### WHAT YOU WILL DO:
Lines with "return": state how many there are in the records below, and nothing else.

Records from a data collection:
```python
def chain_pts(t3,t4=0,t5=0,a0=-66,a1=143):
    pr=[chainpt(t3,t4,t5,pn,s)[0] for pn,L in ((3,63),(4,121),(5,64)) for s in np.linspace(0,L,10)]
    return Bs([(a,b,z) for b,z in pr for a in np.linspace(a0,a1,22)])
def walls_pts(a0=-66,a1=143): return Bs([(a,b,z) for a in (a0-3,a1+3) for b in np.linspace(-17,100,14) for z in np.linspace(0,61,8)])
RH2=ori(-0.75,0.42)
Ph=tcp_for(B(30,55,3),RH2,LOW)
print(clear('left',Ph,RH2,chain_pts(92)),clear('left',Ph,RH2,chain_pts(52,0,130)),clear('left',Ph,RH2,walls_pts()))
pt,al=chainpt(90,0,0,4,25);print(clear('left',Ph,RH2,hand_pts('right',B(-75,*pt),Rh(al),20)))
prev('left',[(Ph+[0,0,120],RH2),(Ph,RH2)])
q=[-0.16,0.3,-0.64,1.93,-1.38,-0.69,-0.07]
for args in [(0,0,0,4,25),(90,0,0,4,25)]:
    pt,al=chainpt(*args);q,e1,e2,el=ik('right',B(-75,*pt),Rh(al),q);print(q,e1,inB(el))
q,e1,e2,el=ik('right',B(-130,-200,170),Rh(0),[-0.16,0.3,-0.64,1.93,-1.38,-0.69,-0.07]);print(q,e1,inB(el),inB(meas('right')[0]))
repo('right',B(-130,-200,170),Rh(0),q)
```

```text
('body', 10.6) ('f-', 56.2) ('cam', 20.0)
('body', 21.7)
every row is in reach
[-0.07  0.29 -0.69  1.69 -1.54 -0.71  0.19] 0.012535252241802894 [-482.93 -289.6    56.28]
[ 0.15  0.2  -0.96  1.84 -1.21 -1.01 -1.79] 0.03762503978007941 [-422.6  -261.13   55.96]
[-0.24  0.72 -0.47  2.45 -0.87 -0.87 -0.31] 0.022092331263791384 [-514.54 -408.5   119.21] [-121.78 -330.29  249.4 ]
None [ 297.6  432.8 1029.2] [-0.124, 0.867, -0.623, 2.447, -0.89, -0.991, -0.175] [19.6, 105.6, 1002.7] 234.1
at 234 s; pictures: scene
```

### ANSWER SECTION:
2